No, you need a professional. During the filing of documents and forms, they need to be authorized by a Chartered Accountant/Company Secretary/Cost Accountant, so their service is necessary.
i) Annual Compliance for Private Limited Company-
- Compliances with Ministry of Corporate Affairs: Companies are annually required to file the Form 23AC & ACA (Audited Statement) and Form 20B (Annual Return) with the Registrar of Companies.
- Companies are required to get the Balance Sheet & Profit & Loss account audited by the Statutory Auditor of the Company. Only a chartered accountant in practice can be appointed as the statutory auditor
- Board of Directors are required to meet, every quarter in a calendar, the meeting can be held anywhere in India
- Shareholder meet once in a year, called as Annual General Meeting, to approve the balance sheet and profit & loss account of the Company.

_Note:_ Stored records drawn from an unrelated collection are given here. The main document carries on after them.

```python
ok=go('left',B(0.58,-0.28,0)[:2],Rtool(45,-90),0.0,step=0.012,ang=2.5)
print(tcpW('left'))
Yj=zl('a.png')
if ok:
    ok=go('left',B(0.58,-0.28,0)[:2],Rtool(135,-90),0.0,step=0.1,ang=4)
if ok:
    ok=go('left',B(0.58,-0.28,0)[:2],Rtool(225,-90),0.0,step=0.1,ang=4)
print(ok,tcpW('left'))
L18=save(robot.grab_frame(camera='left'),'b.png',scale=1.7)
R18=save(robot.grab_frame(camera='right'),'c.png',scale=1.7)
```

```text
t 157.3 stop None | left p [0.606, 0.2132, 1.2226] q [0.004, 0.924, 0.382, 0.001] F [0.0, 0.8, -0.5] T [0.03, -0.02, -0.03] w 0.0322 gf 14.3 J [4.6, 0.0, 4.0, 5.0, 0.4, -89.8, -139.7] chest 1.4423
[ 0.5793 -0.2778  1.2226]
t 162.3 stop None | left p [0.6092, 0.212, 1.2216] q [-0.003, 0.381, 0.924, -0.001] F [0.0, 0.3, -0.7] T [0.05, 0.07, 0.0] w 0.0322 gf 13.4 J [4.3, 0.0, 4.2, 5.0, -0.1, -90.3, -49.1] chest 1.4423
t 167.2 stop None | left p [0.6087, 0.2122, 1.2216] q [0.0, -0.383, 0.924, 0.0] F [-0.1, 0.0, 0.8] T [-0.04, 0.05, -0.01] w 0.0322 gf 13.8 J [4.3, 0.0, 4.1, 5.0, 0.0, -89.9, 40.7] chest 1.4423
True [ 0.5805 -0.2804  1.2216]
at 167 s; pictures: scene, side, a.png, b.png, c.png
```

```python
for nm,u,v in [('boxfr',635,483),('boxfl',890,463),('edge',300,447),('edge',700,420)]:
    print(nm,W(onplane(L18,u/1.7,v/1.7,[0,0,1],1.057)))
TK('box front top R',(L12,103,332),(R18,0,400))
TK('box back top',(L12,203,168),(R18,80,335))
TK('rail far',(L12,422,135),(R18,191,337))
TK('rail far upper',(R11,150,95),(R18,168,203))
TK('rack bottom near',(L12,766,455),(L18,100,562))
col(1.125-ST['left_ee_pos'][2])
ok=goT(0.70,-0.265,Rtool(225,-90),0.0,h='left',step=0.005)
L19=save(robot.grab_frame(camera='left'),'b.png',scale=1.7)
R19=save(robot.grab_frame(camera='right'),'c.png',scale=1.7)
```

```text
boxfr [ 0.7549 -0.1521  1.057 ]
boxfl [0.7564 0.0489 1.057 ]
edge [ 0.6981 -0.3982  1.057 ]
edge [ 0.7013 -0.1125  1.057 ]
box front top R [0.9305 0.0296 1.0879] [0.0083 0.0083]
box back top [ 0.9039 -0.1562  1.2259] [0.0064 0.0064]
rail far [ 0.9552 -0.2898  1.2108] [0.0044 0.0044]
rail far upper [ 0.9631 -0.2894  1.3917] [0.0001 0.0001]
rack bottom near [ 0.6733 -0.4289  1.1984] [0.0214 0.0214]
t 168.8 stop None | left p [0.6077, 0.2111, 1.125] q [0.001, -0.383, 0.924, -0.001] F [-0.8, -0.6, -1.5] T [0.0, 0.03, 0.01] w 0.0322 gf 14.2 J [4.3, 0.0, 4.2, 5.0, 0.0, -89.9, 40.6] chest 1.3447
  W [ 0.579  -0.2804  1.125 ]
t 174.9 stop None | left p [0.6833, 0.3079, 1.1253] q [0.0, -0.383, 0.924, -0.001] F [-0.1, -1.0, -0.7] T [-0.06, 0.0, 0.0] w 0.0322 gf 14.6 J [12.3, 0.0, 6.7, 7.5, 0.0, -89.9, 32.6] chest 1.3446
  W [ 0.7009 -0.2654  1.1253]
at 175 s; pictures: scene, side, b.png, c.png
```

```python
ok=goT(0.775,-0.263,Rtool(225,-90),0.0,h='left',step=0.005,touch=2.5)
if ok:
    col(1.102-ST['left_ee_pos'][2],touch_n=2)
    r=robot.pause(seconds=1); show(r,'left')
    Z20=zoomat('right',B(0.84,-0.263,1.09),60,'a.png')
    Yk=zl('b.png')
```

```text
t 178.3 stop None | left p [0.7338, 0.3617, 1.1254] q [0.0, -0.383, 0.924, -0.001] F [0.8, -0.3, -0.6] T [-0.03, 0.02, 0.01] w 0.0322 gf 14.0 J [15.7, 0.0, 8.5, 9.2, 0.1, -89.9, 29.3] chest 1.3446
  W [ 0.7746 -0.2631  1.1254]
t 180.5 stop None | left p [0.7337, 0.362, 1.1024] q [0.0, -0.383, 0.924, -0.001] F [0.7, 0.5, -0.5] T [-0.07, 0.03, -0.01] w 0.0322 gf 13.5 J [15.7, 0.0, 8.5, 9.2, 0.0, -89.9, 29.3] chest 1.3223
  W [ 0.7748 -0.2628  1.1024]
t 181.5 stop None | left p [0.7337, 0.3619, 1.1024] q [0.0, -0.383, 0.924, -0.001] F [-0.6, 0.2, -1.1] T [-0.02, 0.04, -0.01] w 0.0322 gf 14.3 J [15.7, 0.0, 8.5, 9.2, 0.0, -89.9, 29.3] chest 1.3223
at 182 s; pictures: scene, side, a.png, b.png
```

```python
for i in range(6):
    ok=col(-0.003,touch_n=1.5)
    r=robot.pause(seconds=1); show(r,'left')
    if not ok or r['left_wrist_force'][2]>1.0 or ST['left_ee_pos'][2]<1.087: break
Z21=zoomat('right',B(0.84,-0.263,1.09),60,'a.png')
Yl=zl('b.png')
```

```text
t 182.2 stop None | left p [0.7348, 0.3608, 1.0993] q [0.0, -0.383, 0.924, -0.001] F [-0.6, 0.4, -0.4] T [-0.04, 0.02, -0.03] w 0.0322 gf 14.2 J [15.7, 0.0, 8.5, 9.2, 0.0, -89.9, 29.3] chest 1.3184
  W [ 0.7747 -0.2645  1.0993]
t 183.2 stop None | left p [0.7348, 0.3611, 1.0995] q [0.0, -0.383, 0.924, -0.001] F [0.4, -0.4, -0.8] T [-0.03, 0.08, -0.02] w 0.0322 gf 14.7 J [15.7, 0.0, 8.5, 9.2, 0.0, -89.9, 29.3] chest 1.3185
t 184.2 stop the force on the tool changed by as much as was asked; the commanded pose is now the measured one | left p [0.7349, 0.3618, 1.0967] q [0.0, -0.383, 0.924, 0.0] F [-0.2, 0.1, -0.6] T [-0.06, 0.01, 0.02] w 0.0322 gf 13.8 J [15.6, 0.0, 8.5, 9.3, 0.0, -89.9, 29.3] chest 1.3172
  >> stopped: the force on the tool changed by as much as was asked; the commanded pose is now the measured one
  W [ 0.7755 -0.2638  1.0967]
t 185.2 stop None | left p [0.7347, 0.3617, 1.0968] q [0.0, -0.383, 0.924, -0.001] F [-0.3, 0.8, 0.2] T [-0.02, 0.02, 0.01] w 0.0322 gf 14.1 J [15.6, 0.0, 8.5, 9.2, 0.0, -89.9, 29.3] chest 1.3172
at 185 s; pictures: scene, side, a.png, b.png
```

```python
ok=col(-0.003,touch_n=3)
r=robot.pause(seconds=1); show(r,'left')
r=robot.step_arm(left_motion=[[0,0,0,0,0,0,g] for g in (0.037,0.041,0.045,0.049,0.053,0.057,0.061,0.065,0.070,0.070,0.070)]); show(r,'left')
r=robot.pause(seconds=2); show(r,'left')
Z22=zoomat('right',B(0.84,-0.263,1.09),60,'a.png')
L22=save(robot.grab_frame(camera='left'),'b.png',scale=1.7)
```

This meeting can be held only in the same city or town, where the registered office is situated
- The effective rate of Taxation for Corporate entities is 30.90% to be paid on the amount of Profit.
- In additon, in case of Dividend Distribution, Companies have to pay Dividend Distribution Tax.
- Statutory Registers are required to maintain like Register of Members / Directors / Director Shareholding / Contracts / Common seal / Charge / Investments / Deposits.
j) Why Private Limited Company Adopted by Startups ?
- Private Investments: Generally, when any business idea clicks, it needs funds to grow, private company is the best option for this to raise the funds from the Investors.
- High Borrowing Capacity: In compare to other forms, more preference is given to private limited company in giving loan from Banks.
- Separate Legal Identity: A private limited company is a legal entity and a juristic person
established under the Act.
- Limited Liability: Members personal assets are safe. Liability of company is limited to the assets of the same.
- Share Transfer: By following compliances in private limited company a shareholder can easily transfers its shares.
- Perpetual Succession: An incorporated company has perpetual succession. Perpetual Succession means the company shall continue to exist even if the member dies or ceases, etc. Changes within the management does not bring any affect onto the identity of the company, the Company will remain the same with same privileges, immunities, estates and possessions. The Company shall continue to exist till its wound up in accordance with the provisions of the relevant law.
- Separate Property: A Company as a legal entity is capable of owning its funds and other The Company is the real person in whose hands all the property is vested and such company has the sole right to control, manage and dispose off the property so vested in the hands of the company. The property of Company is not the property of its shareholders.
- Selling the Business: It is easy to sell business for a company than any other business form.As business Corporation value will be based on the business, not the owner, therefore making it easy to sell the Company.
- Capacity to sue: As a juristic legal person, A Company can sue in its name and be sued by
- Better Governed: Companies are governed by The Companies Act, 2013 and have to follow various other regulatory procedures during the course of its governance, moreover they have to comply with the stringent disclosure norms so imposed by the authority, which let to better governed organizations and creation of value for owners.